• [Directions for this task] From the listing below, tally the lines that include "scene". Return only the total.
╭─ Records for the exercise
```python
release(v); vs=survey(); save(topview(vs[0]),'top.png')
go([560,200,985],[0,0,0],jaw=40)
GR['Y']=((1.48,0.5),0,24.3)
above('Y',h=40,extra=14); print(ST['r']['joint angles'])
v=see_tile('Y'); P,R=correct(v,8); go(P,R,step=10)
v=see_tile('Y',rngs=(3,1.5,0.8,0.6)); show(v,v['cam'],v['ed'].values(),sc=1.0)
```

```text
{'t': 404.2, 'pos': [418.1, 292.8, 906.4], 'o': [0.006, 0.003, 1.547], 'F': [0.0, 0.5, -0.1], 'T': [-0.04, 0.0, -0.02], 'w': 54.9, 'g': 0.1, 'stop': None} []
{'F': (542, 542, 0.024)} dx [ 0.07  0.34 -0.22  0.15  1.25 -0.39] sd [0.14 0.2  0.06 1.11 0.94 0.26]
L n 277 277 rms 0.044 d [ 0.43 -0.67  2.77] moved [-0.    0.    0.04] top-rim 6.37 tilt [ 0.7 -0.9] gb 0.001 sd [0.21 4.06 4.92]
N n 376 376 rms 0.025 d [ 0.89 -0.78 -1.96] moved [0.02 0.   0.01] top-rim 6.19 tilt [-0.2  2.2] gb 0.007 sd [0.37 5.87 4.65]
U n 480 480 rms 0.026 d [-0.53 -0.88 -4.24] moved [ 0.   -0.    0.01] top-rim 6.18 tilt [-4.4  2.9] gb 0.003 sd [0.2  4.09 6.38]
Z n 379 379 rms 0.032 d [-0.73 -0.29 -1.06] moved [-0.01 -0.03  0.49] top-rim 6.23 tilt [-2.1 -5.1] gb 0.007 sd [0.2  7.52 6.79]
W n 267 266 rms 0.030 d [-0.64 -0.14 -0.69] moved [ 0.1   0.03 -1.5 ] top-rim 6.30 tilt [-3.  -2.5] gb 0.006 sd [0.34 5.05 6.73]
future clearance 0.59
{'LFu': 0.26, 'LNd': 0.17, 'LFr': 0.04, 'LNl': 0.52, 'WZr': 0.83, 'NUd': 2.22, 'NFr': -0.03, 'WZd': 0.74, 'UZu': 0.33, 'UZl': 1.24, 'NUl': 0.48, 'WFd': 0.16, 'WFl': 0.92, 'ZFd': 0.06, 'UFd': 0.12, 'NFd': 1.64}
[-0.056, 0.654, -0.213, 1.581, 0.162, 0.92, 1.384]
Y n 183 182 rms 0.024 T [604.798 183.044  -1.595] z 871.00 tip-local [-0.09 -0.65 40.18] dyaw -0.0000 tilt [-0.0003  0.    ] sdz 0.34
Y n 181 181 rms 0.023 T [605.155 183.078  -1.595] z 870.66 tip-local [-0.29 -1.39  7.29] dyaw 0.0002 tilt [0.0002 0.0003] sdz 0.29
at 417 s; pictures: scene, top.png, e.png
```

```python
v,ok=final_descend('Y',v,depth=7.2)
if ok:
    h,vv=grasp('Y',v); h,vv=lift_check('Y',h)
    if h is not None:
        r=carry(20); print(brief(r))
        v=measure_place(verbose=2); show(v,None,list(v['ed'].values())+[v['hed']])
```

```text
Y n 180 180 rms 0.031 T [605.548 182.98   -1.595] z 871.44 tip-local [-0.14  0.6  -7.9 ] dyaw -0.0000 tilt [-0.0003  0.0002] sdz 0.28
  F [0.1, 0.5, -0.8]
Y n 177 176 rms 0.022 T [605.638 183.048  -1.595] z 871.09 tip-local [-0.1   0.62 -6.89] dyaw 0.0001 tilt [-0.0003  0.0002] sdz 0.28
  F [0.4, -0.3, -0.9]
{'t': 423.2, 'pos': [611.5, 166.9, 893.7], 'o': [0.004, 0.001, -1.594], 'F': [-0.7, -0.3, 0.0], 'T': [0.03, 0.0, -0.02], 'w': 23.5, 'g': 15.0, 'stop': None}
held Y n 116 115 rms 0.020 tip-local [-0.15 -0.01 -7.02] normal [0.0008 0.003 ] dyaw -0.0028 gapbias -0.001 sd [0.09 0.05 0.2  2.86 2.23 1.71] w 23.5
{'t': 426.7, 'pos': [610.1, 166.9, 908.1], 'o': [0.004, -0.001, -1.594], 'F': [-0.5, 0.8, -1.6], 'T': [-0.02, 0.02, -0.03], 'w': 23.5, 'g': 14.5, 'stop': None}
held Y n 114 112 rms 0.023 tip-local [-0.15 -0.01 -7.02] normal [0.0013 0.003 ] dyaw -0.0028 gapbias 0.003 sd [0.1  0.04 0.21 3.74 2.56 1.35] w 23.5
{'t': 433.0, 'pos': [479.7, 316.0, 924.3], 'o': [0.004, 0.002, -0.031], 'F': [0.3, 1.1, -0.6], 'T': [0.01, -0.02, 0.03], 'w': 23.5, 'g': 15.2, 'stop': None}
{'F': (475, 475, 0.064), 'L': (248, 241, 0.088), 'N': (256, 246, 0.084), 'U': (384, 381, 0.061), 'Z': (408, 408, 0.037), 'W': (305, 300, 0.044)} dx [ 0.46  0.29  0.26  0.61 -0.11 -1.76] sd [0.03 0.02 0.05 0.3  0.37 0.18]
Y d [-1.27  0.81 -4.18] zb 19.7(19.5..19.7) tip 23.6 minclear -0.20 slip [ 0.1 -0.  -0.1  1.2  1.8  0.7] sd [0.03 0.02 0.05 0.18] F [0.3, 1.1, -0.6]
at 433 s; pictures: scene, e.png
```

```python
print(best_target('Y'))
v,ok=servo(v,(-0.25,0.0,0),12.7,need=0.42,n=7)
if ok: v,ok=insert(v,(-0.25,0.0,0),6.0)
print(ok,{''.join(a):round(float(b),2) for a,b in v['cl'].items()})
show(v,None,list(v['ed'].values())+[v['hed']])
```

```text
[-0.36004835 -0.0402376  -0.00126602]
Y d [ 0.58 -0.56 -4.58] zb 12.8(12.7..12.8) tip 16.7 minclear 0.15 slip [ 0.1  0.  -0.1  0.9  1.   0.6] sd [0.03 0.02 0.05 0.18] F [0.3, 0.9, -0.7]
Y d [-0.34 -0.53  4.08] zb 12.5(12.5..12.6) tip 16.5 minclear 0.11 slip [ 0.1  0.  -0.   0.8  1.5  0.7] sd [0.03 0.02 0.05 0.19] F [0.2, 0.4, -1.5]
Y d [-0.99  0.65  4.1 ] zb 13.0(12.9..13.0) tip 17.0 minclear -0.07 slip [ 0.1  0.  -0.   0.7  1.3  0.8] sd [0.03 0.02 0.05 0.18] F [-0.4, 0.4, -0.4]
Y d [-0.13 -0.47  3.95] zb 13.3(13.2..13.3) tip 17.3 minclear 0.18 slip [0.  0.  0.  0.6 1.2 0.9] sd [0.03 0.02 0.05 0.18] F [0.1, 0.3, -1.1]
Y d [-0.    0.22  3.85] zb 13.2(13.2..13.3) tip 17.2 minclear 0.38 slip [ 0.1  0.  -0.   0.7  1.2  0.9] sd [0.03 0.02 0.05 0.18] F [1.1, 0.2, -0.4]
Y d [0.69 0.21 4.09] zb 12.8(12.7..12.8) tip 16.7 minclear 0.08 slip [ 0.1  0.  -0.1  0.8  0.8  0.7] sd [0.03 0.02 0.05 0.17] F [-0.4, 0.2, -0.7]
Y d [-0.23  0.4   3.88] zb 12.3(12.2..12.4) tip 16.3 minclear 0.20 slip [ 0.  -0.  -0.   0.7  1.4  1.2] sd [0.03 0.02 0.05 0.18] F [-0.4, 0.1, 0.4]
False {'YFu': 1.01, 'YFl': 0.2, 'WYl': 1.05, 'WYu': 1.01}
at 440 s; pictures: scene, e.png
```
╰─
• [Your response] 3